Cambridge Cognition Holdings PLC (LON:COG), which develops and markets digital solutions to assess brain health, today announced a trading update ahead of the release of the Company’s interim results for the six months to 30 June 2019, which will be released on 19 September 2019.
Dr Matthew Stork, Chief Executive Officer, Cambridge Cognition, said “A strategic review of the business, undertaken since I joined the Company in March 2019, indicates that the prospects for the products that the Company has developed over the last few years, particularly Digital solutions, eCOA and NeuroVocalix™, are excellent. The changes seen in our market underline the importance of these investments.
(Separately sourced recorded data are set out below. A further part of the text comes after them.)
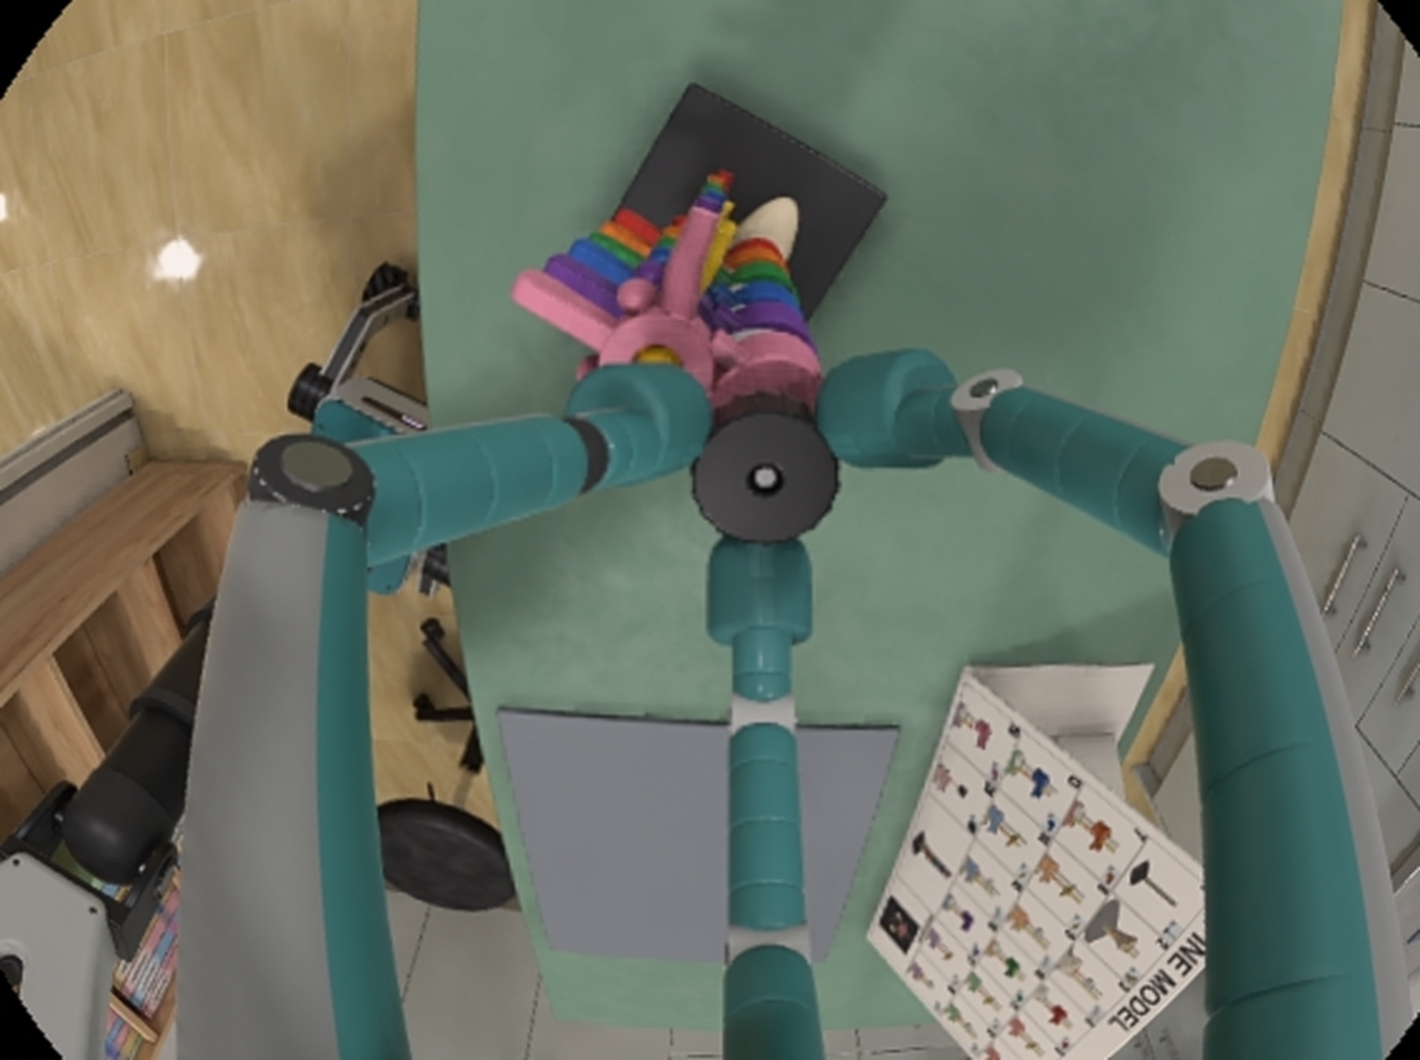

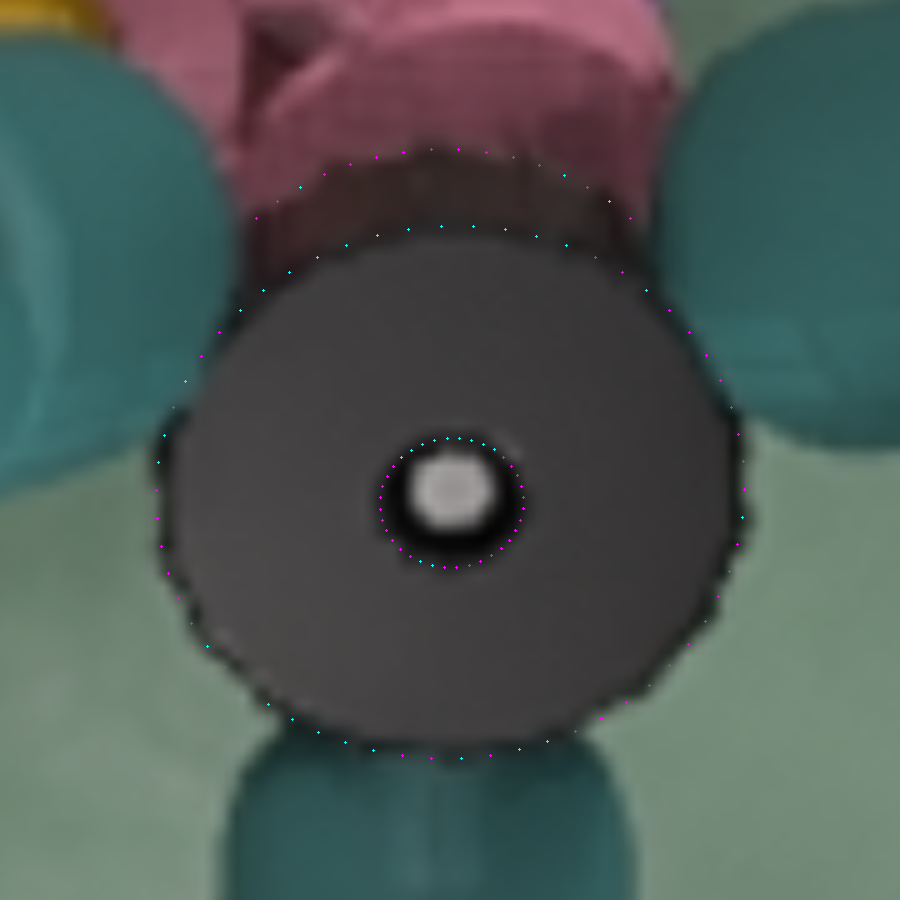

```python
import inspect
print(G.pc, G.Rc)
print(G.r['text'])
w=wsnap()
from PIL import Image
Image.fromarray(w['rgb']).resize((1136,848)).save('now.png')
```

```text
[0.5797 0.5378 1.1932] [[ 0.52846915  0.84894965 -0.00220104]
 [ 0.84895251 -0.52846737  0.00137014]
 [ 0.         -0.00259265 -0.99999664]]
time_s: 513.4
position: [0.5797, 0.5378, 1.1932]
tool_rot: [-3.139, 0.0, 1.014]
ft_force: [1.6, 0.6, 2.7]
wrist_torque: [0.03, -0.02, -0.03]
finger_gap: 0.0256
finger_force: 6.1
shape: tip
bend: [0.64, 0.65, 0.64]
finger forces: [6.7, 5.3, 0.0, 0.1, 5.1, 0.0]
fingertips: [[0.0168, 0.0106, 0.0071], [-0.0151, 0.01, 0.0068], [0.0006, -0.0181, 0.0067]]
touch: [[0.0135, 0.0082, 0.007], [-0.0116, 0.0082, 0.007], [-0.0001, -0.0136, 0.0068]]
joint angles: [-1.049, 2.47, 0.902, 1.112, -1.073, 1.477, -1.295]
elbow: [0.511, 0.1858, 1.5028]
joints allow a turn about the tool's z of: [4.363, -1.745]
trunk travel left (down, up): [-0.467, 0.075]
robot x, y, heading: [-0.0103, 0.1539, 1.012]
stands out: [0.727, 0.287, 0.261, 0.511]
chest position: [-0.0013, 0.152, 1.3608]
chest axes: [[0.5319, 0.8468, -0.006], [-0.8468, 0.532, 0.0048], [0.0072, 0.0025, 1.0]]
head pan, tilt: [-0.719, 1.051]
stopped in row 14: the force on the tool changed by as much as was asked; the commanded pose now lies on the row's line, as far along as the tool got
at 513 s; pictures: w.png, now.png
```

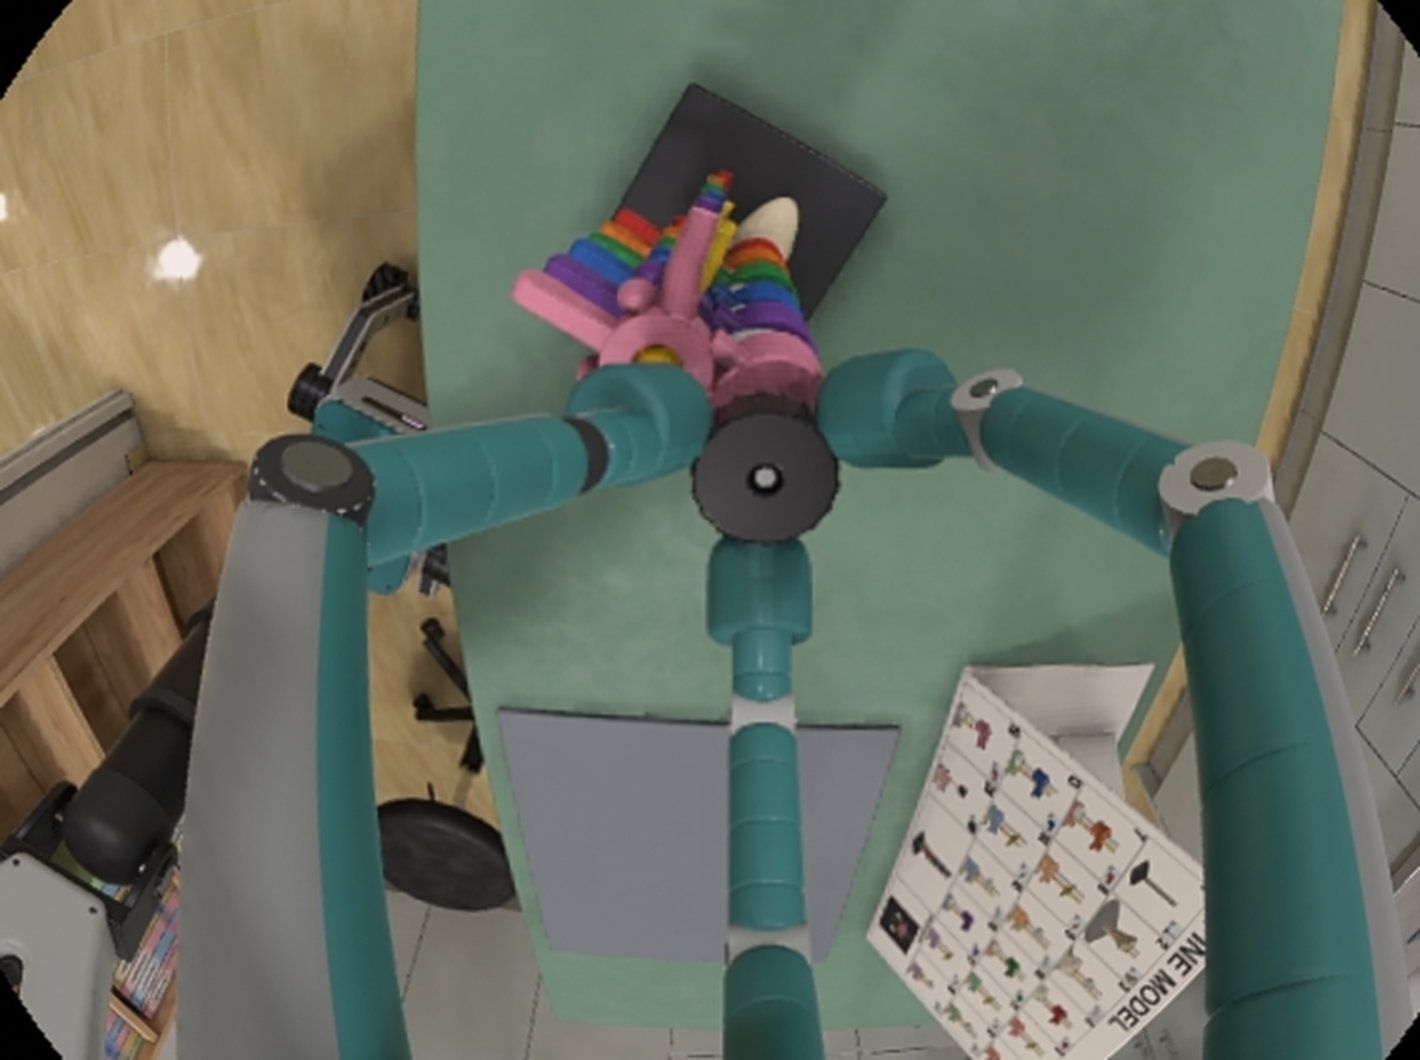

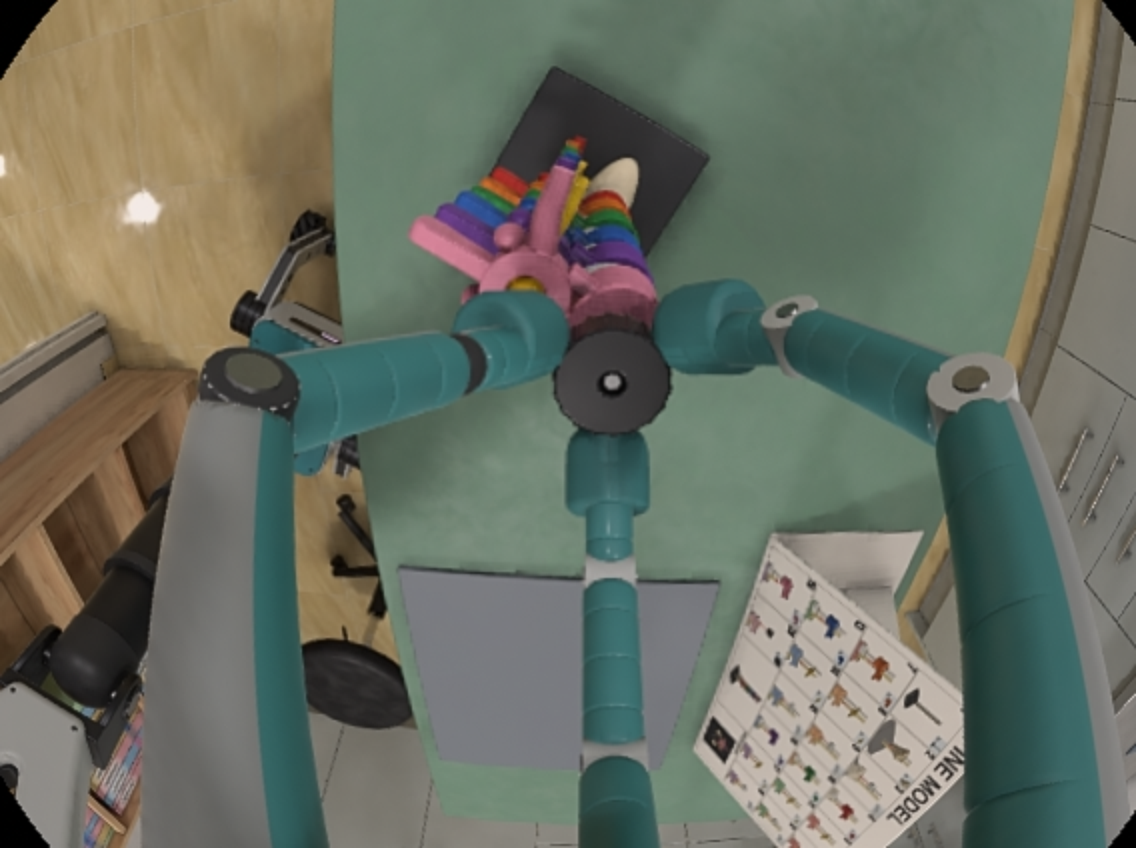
Whilst trading has been difficult this year for the core product range, the Company is taking steps to improve commercialisation and to improve sales in the second half of 2019 and beyond into 2020.”
With major contract wins from digital solutions and the voice testing platform in H1 2019, the company had a strong and growing order book of £6.34 million (2018: £5.95 million) at the end of H1 2019. However, trading in other parts of the business has been challenging. This has led to unaudited revenues for the period being down on the prior year at £2.17 million (H1 2018: £2.75 million) with a loss for the period of £1.74 million (H1 2018: £1.03 million loss). The outlook for the full year is for revenue to be in the region of £5.50 million (2018: £6.13 million). The loss for the year is expected to be in the region of £2.80 million (2018: £1.44 million loss), largely due to the reduction in revenue and a 30% increase in R&D investment.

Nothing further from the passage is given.